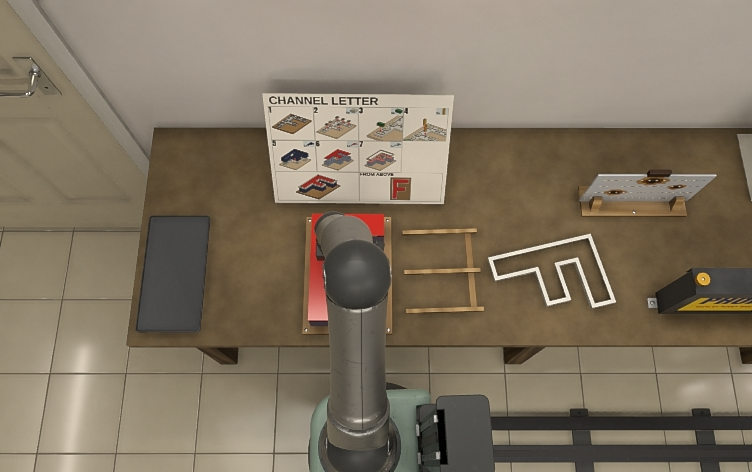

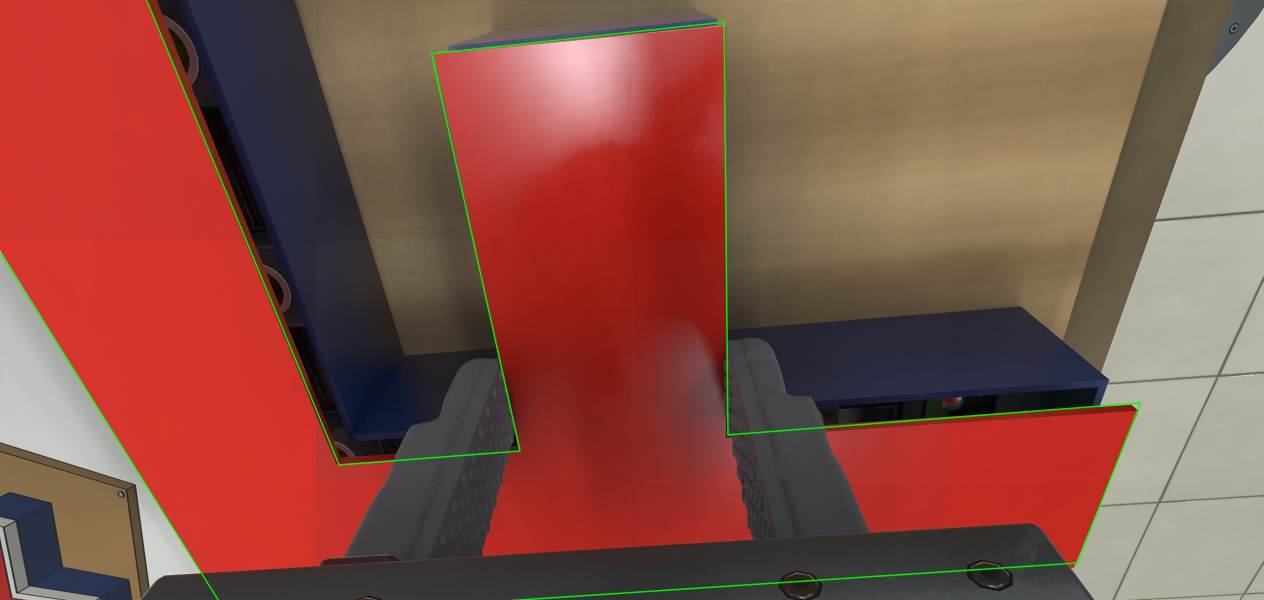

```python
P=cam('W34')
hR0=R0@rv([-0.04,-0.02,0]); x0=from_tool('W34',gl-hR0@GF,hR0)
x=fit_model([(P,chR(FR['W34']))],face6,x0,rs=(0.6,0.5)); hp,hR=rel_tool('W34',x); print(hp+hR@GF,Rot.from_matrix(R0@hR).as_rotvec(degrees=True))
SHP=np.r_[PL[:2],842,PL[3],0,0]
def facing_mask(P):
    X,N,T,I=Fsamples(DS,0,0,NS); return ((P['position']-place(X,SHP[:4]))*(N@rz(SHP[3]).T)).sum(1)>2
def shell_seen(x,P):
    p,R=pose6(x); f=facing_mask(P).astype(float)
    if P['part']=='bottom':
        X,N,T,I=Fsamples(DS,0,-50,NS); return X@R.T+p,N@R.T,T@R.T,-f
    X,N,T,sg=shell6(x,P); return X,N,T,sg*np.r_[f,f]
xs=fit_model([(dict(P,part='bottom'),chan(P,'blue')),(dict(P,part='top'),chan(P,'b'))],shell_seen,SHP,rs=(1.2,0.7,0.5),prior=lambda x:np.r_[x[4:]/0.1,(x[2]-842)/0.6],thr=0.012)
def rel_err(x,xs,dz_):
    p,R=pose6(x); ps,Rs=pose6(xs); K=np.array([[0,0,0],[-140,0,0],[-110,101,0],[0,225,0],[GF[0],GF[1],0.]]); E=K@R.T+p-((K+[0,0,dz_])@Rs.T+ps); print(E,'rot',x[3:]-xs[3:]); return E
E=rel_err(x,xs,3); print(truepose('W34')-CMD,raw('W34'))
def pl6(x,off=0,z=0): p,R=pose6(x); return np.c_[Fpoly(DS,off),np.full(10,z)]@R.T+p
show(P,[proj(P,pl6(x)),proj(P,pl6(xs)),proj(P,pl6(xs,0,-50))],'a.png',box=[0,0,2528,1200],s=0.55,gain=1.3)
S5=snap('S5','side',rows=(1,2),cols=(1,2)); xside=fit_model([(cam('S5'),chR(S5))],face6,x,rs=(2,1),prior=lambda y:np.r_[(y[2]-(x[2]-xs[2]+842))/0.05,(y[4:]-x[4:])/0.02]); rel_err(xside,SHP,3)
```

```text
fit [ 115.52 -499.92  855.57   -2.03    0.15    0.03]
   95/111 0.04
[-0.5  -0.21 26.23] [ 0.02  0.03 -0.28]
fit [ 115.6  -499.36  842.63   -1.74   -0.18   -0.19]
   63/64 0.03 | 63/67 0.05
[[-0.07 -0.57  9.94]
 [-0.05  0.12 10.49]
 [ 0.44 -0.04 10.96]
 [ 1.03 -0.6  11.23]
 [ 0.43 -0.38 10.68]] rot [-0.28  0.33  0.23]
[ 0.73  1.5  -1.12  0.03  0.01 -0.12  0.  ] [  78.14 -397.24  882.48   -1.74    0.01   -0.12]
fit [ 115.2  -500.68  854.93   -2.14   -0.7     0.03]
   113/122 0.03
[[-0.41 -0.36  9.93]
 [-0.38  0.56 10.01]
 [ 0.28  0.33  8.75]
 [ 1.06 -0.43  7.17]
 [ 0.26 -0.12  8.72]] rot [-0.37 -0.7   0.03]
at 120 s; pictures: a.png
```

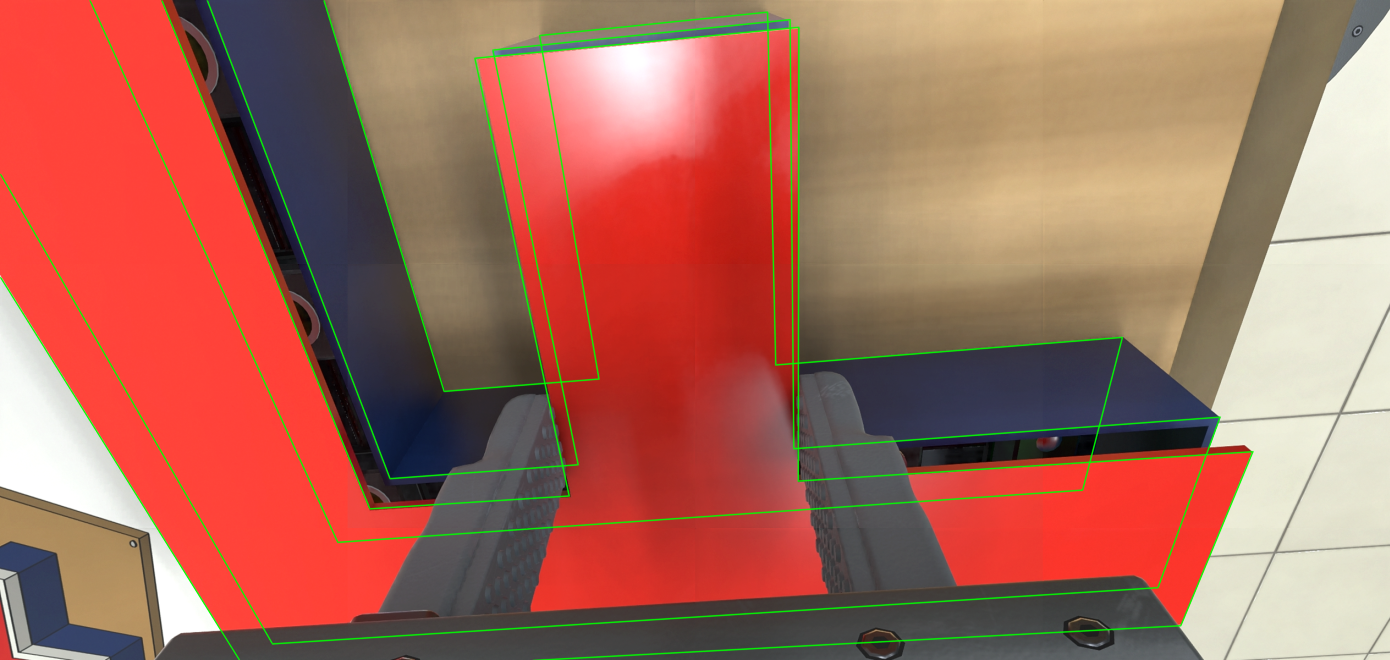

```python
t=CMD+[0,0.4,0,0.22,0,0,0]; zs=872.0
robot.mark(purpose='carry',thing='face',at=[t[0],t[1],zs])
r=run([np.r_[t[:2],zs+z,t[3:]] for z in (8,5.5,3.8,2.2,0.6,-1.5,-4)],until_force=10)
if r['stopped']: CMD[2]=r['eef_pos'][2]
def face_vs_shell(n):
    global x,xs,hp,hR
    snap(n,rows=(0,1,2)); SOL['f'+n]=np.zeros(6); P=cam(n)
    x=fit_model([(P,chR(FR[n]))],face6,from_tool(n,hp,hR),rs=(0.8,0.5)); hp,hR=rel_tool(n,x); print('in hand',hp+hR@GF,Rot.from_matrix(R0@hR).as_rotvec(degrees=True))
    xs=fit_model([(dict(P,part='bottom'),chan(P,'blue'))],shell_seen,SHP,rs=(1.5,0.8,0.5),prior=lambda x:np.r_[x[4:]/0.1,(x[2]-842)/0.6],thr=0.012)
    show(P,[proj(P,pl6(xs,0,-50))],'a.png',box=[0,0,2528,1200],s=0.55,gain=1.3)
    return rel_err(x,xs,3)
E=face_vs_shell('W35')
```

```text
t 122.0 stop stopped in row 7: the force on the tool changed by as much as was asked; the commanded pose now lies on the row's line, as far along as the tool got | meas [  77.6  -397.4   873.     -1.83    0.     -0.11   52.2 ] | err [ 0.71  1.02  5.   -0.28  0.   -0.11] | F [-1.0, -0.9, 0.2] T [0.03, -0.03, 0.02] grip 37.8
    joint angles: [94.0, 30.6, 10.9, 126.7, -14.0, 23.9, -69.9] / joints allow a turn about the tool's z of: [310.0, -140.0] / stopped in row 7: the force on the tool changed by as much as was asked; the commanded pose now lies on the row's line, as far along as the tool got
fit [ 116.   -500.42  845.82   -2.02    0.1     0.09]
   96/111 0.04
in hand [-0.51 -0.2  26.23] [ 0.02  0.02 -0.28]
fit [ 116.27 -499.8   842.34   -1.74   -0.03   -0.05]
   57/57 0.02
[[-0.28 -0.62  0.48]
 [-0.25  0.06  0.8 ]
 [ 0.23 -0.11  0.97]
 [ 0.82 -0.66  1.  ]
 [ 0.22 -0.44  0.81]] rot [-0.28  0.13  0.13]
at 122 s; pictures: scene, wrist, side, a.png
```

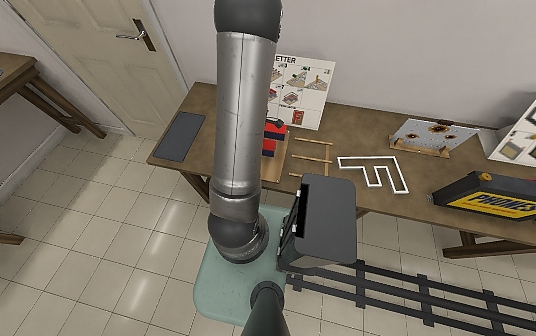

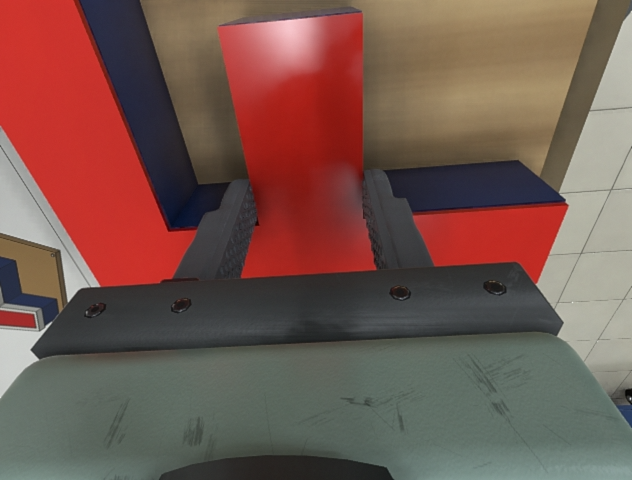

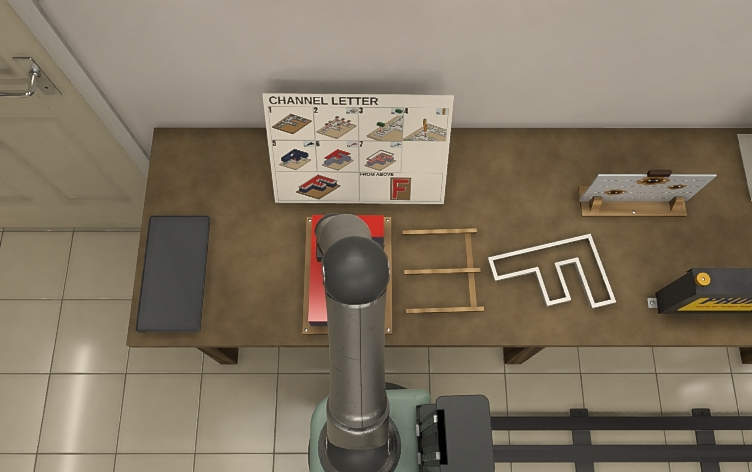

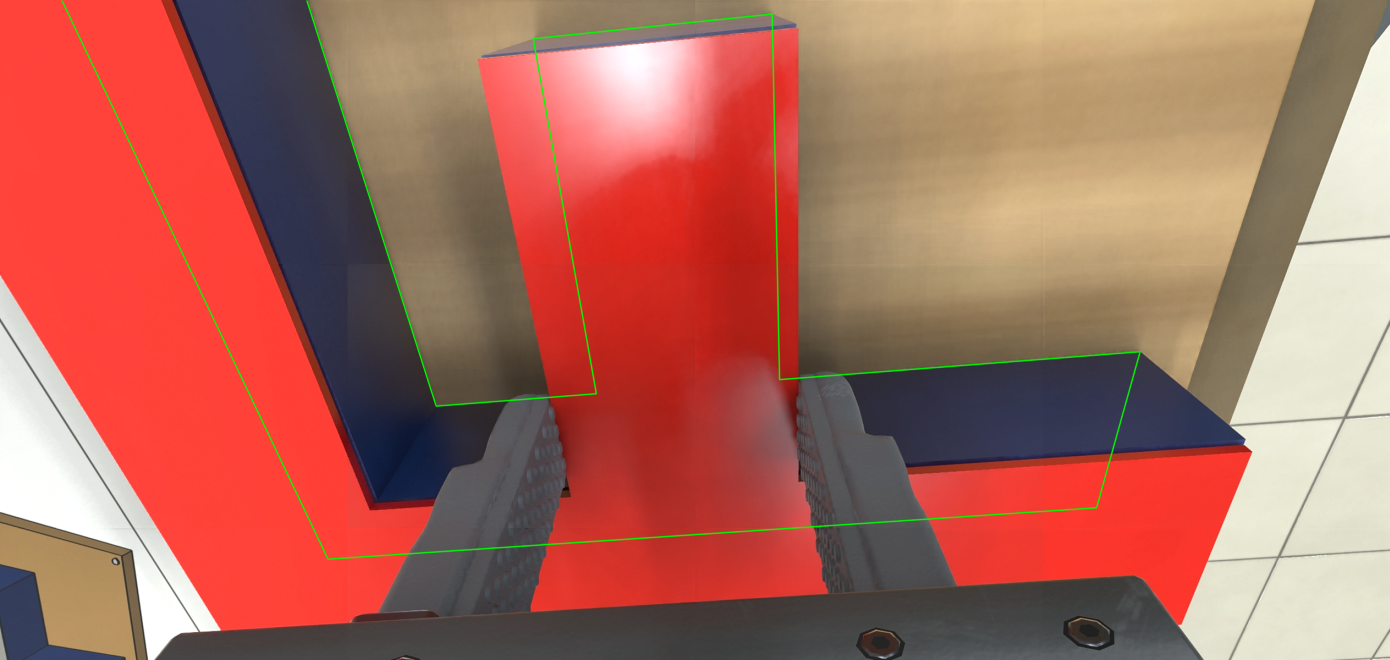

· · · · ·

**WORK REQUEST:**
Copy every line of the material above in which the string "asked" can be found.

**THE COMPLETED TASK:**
t 122.0 stop stopped in row 7: the force on the tool changed by as much as was asked; the commanded pose now lies on the row's line, as far along as the tool got | meas [  77.6  -397.4   873.     -1.83    0.     -0.11   52.2 ] | err [ 0.71  1.02  5.   -0.28  0.   -0.11] | F [-1.0, -0.9, 0.2] T [0.03, -0.03, 0.02] grip 37.8
    joint angles: [94.0, 30.6, 10.9, 126.7, -14.0, 23.9, -69.9] / joints allow a turn about the tool's z of: [310.0, -140.0] / stopped in row 7: the force on the tool changed by as much as was asked; the commanded pose now lies on the row's line, as far along as the tool got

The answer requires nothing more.